Il sole era tramontato dietro la parete sinistra, lasciando in ombra l'anfiteatro, ma i suoi bagliori morenti inondavano di clamorosa luce rossa le ali ai due lati e all'ingresso, e il massiccio infuocato dell'altra parete, dal lato opposto della grande vallata.

II fondo dell'anfiteatro era ricoperto da una coltre di sabbia umida, sparsa di macchie scure di cespugli legnosi;

 alla base delle pareti si vedeva­no blocchi più grandi di case, talvolta simili a fortezze precipitate dall'alto; di fronte a noi, un sentiero, dal tracciato pallido per il lungo uso, saliva zigzagando su per lo zoccolo, al punto da dove partiva la lastra più grande, e lassù tendeva all'improvviso verso sud, lungo un argine basso segnato da occasionali alberi dal fitto fogliame.

Da alcune fenditure nella roccia, celate dalle piante, uscivano strane grida: gli echi convertiti in musica delle voci degli Arabi che abbeveravano i cammelli alle sorgenti che sgorgavano lassù, a cinquecento metri d'altezza.

Le piogge, cadendo sulla cima grìgia del monte, parevano aver lentamente impregnato tutta la roccia porosa. Accompagnai con il pensiero il lento filtrare delle gocce, tratto dopo tratto, giù per quei monti di pietra arenaria, fin quando andavano a picchiare contro gli impenetrabili strati orizzontali dello zoccolo, e pressati dall'alto, proseguivano la loro corsa sulla superficie, prorompendo in getti, alla congiunzione.

Il buio ci avvolse rapidamente in quel luogo alto e chiuso, e l'aria pregna d'acqua ci parve fredda a contatto con la nostra pelle bruciata dal sole.”

Per Lawrence il cammino è concluso, ma la traversata per me continua, devo arrivare all'accampamento tendato.

Il sole si appresta al riposo, i piedi ustionati dal caldo, mentre la mente e le membra si ristorano nell'aria tersa ed accesa come un lampione.

Le ombre si allungano e, mentre  corrono nel deserto seguendo gli ordini del sole, tutto balla davanti ai miei occhi. La base di una colonna gigantesca si erge nel deserto come un relitto di una cattedrale immaginaria dove le pareti sorreggono la cupola del cielo.

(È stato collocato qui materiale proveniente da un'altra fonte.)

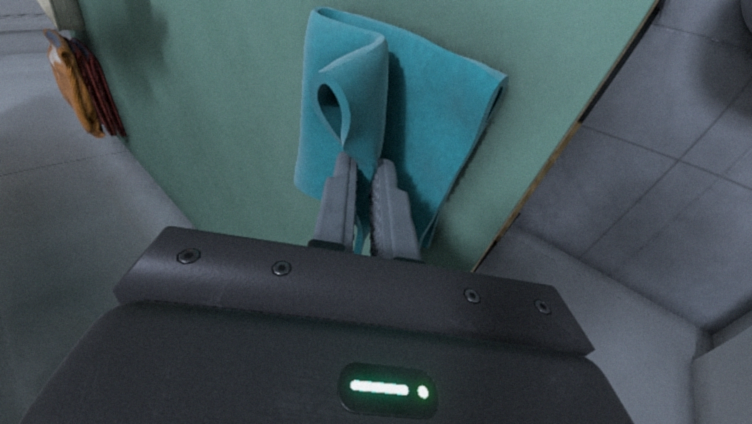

Cammino verso il sole, quella è la mia direzione, almeno credo. Spero di sbagliarmi, di perdermi tra queste valli, di immergermi dentro il sole morente, tra le luci e le ombre incipienti, dentro i ricordi della mia infanzia.

Una torre sorregge il sole malato che si appresta al riposo. Una stretta valle, un po più di un'intaglio tra le rocce è la mia via,

ma prima di immergermi nel buio incipiente volgo un'ultimo sguardo al sole.

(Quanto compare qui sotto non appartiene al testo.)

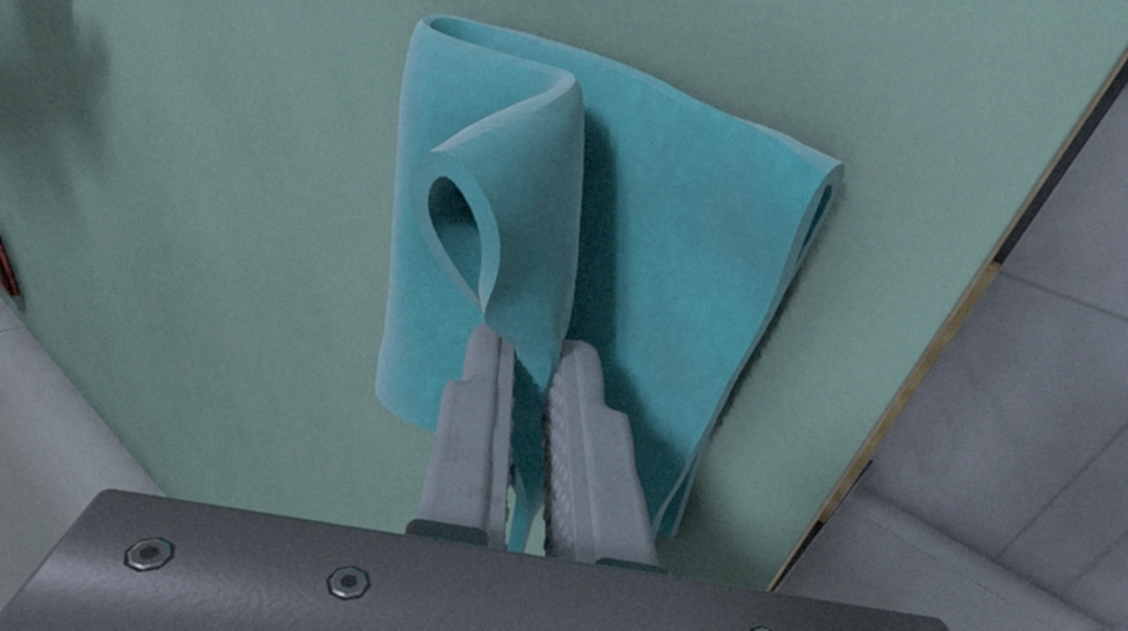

Nella valle la luce scompare quasi per magia ed io mi aggiro in un labirinto di torri e di rocce, ma la mia direzione è obbligata.

Un brivido mi corre nella schiena. Uno zefiro tiepido scorre verso la luce, ma per reazione del giorno torrido, sembra gelido.

Al di la della stretta valle lo sguardo non vede altro che altre montagne, sembra senza uscita, ma devo andare avanti se voglio sapere se esiste un passo.

Una carovana di beduini viaggia nella direzione opposta alla mia. Forse proviene da dove io dovrò andare, quindi sono sulla via giusta, non credo che qui ci siano molte mete. Ma ora non mi rimane altro che seguire le tracce.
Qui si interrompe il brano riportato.